Le problème c’est que Bacchus n’est pas une gonzesse. Heureusement, la mythologie trouve toujours un arrangement.

Celui qui aimait se déguiser en fille

Pratiquement tous les auteurs prêtent à Dionysos une apparence efféminée. Pourquoi ? À travers les Bacchantes d’Euripide notamment, Florence Gherchanoc a parfaitement démontré que Dionysos était à la fois homme et femme.

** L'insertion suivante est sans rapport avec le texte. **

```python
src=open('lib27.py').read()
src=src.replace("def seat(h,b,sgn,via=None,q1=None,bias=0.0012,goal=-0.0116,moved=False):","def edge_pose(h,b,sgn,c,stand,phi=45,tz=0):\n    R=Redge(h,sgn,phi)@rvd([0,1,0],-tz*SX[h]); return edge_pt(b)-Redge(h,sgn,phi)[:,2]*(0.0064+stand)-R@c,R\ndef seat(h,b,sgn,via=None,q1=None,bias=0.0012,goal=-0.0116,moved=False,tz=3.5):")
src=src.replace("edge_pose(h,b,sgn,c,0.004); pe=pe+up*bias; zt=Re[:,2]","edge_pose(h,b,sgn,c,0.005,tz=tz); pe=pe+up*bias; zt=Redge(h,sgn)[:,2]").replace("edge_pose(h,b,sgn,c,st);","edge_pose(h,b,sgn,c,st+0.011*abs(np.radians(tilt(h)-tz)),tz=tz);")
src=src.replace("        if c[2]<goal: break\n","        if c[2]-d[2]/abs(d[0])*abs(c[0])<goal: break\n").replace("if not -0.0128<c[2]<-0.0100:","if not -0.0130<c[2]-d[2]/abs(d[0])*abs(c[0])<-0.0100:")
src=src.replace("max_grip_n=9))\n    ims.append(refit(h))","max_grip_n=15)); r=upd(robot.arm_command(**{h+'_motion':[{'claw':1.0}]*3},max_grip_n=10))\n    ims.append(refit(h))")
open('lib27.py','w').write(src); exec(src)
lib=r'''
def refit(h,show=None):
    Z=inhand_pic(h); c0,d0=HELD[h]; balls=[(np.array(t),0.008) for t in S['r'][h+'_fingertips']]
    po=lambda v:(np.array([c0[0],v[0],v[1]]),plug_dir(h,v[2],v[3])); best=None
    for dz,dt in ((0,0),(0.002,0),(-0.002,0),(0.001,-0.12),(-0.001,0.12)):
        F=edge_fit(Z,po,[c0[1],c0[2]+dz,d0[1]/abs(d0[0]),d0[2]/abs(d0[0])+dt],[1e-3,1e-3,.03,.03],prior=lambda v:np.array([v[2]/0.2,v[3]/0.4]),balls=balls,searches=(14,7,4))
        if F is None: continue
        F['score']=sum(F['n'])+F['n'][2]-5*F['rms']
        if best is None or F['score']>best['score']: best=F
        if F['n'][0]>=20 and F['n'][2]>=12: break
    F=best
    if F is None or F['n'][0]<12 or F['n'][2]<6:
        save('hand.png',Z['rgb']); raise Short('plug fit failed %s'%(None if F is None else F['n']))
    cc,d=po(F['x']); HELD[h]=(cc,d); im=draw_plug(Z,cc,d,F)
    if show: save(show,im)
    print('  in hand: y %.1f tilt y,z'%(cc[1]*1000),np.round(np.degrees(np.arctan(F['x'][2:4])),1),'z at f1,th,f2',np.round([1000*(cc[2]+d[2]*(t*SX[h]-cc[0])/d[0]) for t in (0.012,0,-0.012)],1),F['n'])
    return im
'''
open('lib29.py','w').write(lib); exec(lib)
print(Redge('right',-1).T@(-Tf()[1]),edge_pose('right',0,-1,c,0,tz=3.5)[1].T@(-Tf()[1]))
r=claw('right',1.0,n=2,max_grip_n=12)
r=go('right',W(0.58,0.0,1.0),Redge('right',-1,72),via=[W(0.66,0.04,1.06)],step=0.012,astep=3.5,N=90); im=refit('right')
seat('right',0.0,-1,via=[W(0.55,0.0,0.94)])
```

Vois plutôt : pour parvenir à ses fins, le dieu « prend une forme mortelle, se dote d’un corps masculin aux attributs masculins, mais il a l’apparence d’une femme ». Il est d’ailleurs décrit comme ayant le teint vermeil, les cheveux parfumés et « les yeux remplis du charme d’Aphrodite ». Rien que ça.

Mais à l’époque, ces codes sont clairement féminins et bien éloignés de l’idée que l’on se fait de la virilité. Dionysos parvient bien sûr à ses fins avec les jeunes filles. Mais demeure l’idée de l’ambivalence de ce personnage dont la nature est homme mais qui porte les atours d’une femme, d’un personnage qui brouille les codes sociaux.

Son identité est double et n’est pas sans rappeler la forme Ardhanareshvara présentant un être moitié Shiva, moitié Pārvāti. L’union ultime du masculin et du féminin, la symbiose parfaite des principes mâle et femelle de l’Univers et permettent la vie. Alors si Dionysos est un peu femme, un peu homme, s’il apporte la culture des céréales et des fruitiers aux hommes et se balade à poil sur un tigre, que penser de lui en tant que personnification de l’automne ?

Gouache sur papier, Ardhanarisvara, circa 1800 British Museum, Londres
Mosaic de la "Maison de Dionysos" à Pella, fin du IVe siècle avant J.C. Musée archéologique de Pella

L’automne n’est donc pas la saison pourrie que tu t’imagines. Même si tu perds un peu ton bronzage durement acquis. Au contraire, elle porte en elle la continuité de la vie par ce que la terre nourricière produit pour que toi, amateur de plat surgelé, tu puisses survivre. Et Bacchus à poil sur son tigre, une couronne de feuilles de vigne dans les cheveux, incarne par ses lointaines origines orientales, ce renouveau permis par les Déesses mères que toutes les civilisations ont vénérées.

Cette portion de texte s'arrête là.